Tras un episodio piloto modélico y sugerente, dirigido por un Allen Coulter mucho más inspirado en su faceta televisiva que cinematográfica, se va desenrollando una intrincada trama en la que el protagonista se ve inmerso casi por accidente, al más puro estilo Le Carré. El ficticio Instituto de Política Americana (API) opera en una especie de limbo burocrático entre la CIA, el FBI y el aparato gubernamental de EEUU; una auténtica mina de oro para una conspiranoia en toda regla. El trabajo de Travers y sus compañeros es interpretar y filtrar los miles de informes que llegan a sus manos para decidir cuáles son los siguientes pasos a dar en materia de Relaciones Internacionales y conflictos a escala global. Y la apuesta de Horwitch y Bromell es ir desenrollando la madeja de esta conspiración lentamente, ofreciendo pistas y puntos de fuga sin favorecer en ningún caso los cliffhangers que tantos réditos dieron a series como Perdidos.

Según van avanzando los capítulos, el enfoque deja un poco de lado los hallazgos en crucigramas y demás vestigios documentales de algo que Travers apenas atisba a imaginar para centrarse en el día a día de los trabajadores del API y su sorprendente fragilidad emocional. La actitud del propio protagonista está marcada por la muerte de su mujer y su hijo en los atentados contra las Torres Gemelas. Todos ellos son tipos cerebrales, cuyo trabajo es analizar riesgos y potenciales vulnerabilidades de la política exterior norteamericana, pero ante todo son personas que también sufren crisis de ansiedad, tienen problemas de pareja o unos celos insanos por no ser debidamente promocionados. Rubicon explora las debilidades de cada uno de ellos y las consecuencias de sus decisiones, poniendo en entredicho la misma profesión a la que se dedican. Pero además de Grant, Miles o Tanya, hay dos fascinantes caracteres al frente del API. El metódico e inquietante Kale Ingram (Arliss Howard), ex agente de Operaciones Especiales de la CIA, que juega a la ambigüedad con Travers y con el espectador, confundiendo a uno y otros hasta no saber muy bien, incluso al final de la temporada, qué ases guarda todavía bajo la manga. El otro es Truxton Spangler (Michael Cristofer), el hombre que maneja los hilos y que, además de tener uno de los mejores nombres de ficción que puede uno recordar, se merienda literalmente a todos los que osan compartir plano con él.

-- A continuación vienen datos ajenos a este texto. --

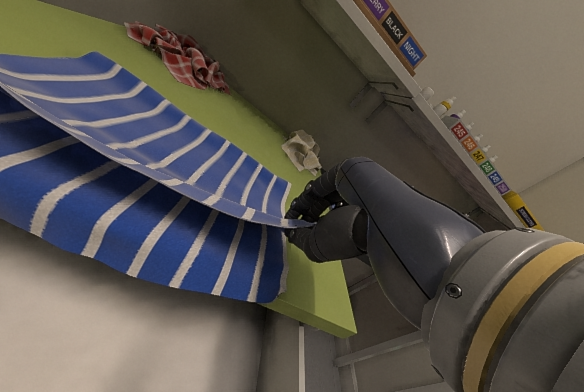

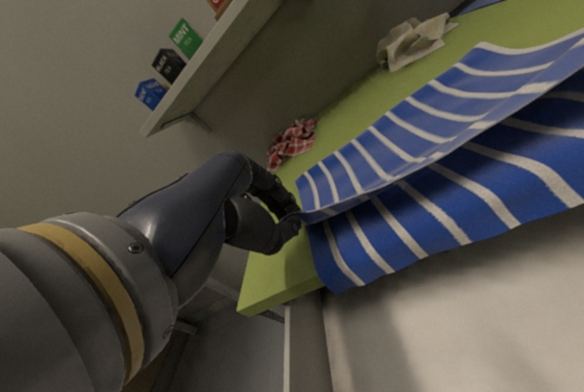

La referencia a los thrillers políticos de los 70 no es sólo argumental. Los decorados, la ropa, la dirección artística en general logra descontextualizar la serie de la actualidad. Google no es una opción: el único ordenador realmente importante en la trama está en el sótano y contiene simplemente un archivo confidencial para cruzar datos, los móviles apenas tienen relevancia y todo lo dominan las montañas de papeles y las carpetas sin sello de Top Secret que pueblan las mesas de todo el edificio. Los mayores secretos no se guardan en discos duros, sino en lujosas carteras de piel. Es un lugar, situado en un Nueva York nada habitual, dominado por las pizarras, en el que un cerebro privilegiado, un lápiz y un papel son los principales instrumentos necesarios para localizar patrones y resolver las incógnitas que se van planteando. De ahí que los planos más repetidos a lo largo de la serie sean los de los actores pensando, mirando a través de ventanas y puertas, uniendo los puntos como dice Ed Bancroft, principal aliado de Travers para hallar la clave del complejo rompecabezas al que se enfrenta. Incluso cuando ciertas dosis de acción se introducen en el desarrollo de la serie, la resolución es parsimoniosa: la aparición de una pistola en manos del protagonista llega a suponer un sobresalto y deducimos que su presencia no es anecdótica. Como todo buen manual de guión debería recomendar, el arma acaba resultando crucial para salvar la vida de Travers. En el cine más reciente Michael Clayton (Tony Gilroy, 2007) sería la referencia, ya que bebe de las mismas fuentes y se sitúa en coordenadas similares para desentrañar una compleja intriga y denunciar, de paso, la impunidad en la que operan las grandes corporaciones.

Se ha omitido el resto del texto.